ATLANTA — The University of Georgia said Thursday that one of its research teams had developed a "much more accurate" COVID rapid home test than those currently on the market, which will also be cheaper and work faster.

A post on the school's news site touted the team's developments, published in the May edition of the journal Sensors and Actuators B: Chemical.

The test uses "nanotechnology-based optical sensors designed for COVID-19 detection," according to the post, and research lead author Yanjun Yang said the technology is "much more accurate" than what is currently available on the market.

It would cover all current and future variants as well, according to the UGA news site.

“Right now, we already have rapid antigen test kits available on the market, though the big issue continues to be the high rate of false positives, around 60%,” Yang, a doctoral student at the UGA College of Engineering, said. “Our technology, also in a rapid kit but using a spectrometer to do the detection, is much more accurate.”

The UGA news site said a test resulting from their research should cost within $10.

Yiping Zhao, who with Ralph Tripp led the research team, told the UGA news site that their test "shall have a much better sensing performance than the rapid test kits, very close to the PCR tests currently in use" and that it will take about 10 minutes to conduct. 

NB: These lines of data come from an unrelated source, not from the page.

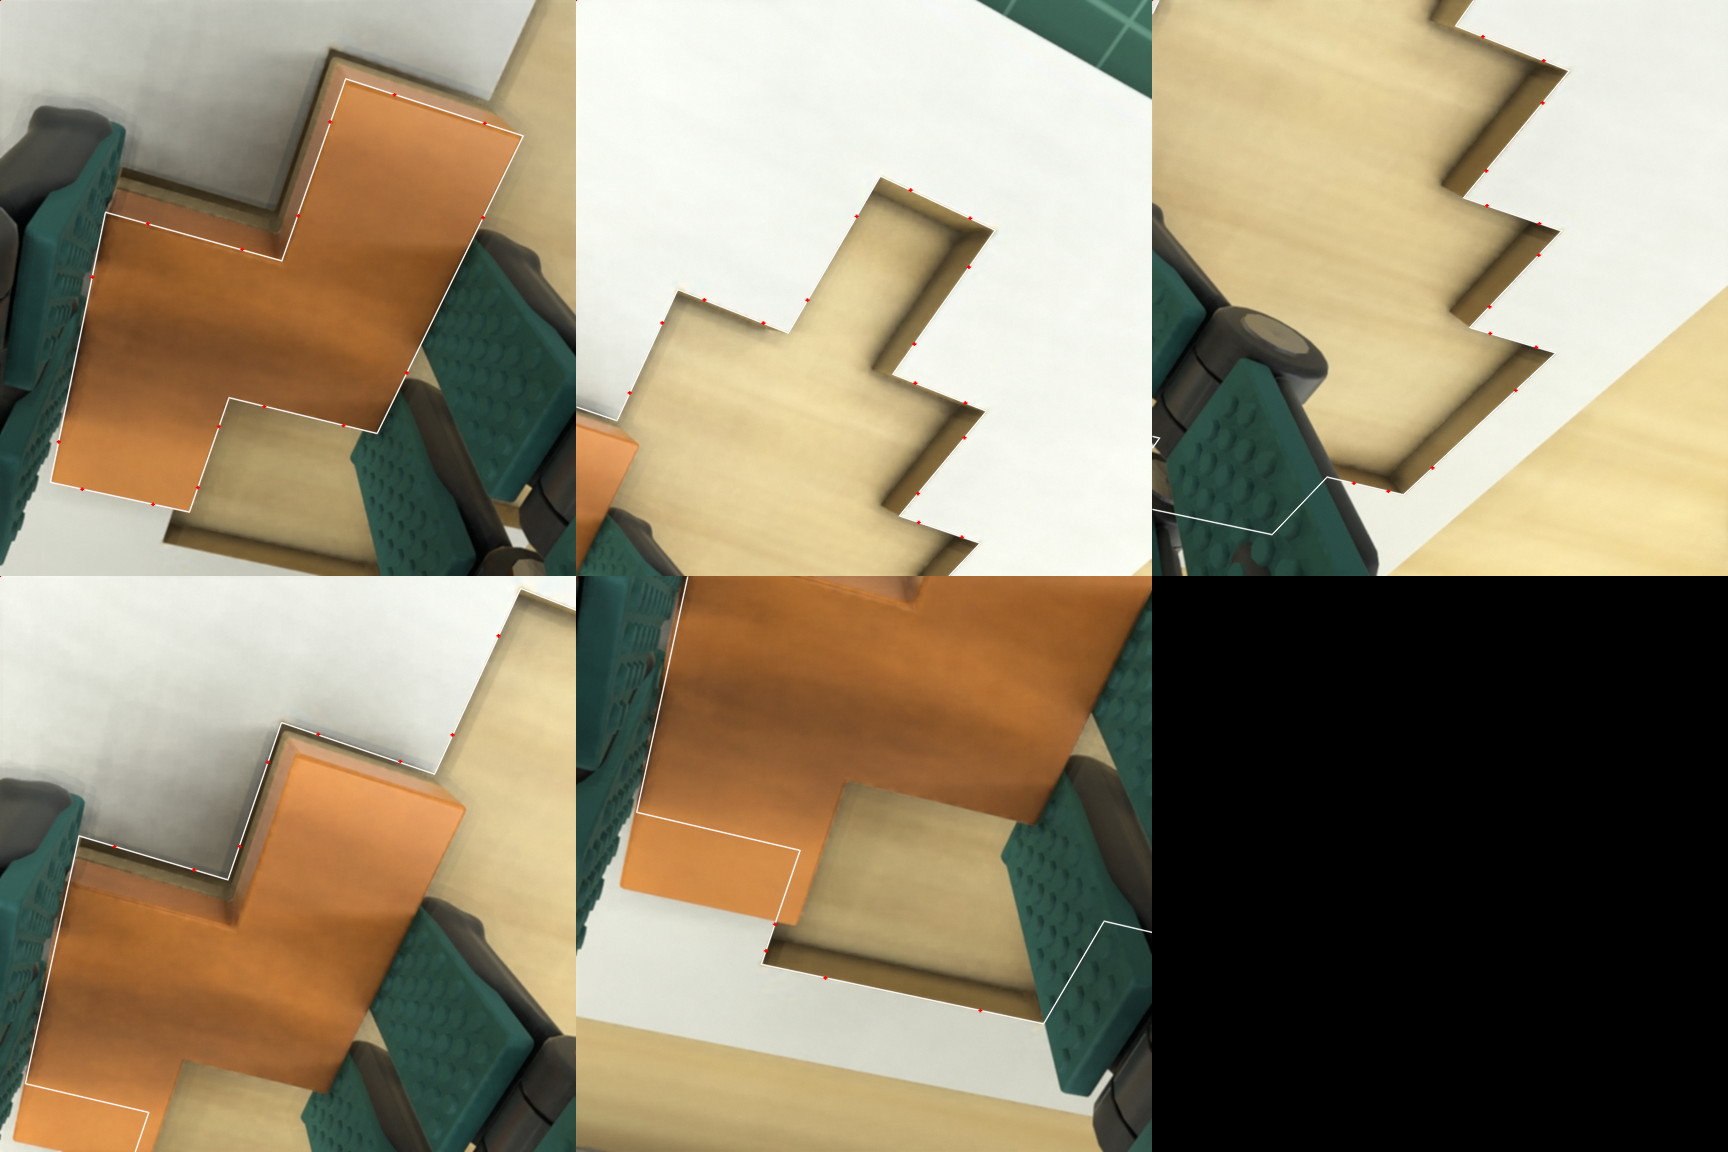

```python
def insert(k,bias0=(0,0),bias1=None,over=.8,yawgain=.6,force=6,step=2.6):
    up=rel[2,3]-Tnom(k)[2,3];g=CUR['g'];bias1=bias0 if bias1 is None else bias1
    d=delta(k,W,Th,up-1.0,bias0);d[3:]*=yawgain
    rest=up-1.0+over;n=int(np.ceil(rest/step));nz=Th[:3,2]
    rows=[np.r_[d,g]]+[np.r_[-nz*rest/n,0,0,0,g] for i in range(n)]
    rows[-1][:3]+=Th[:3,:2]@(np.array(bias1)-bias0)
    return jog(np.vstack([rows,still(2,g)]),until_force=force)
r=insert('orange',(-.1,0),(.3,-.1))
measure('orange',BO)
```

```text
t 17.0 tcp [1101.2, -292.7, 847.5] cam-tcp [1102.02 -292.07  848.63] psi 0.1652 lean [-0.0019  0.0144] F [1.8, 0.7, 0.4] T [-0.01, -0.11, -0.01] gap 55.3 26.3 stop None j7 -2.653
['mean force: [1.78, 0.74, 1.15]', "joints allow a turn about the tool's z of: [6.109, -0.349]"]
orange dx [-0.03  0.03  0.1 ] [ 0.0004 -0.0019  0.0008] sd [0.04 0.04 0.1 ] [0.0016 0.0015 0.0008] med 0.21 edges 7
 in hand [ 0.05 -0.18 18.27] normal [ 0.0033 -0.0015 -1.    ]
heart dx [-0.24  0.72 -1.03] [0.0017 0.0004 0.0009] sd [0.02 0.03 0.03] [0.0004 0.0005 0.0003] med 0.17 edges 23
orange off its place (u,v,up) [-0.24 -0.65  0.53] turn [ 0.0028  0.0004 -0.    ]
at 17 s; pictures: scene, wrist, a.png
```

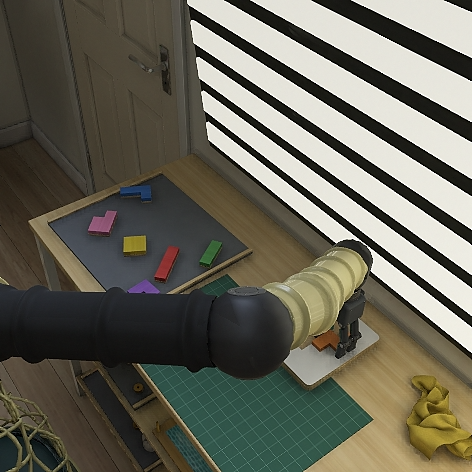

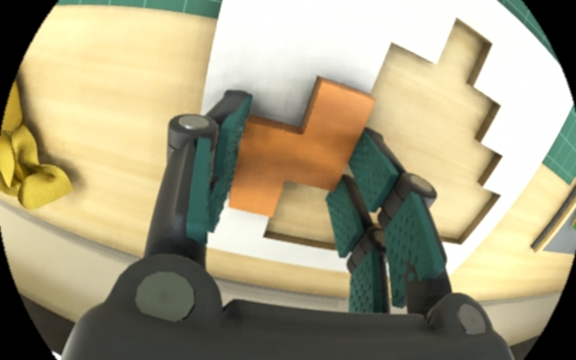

According to the post, the new test detects COVID "using a localized surface plasmon resonance (LSPR) virus sensor, developed based on human angiotensin-converting enzyme 2 protein (ACE2) functionalized silver nanotriangle arrays."

The paper concludes its sensor provides several advantages to currently available tests: that it is straightforward and inexpensive, that it "can be fabricated into a large and uniform area," and that the sensor measurement "can be fulfilled by a handheld UV-Vis (ultraviolet visible) spectrometer."

Tripp, a  UGA professor, called the platform "a significant leap forward in diagnostics."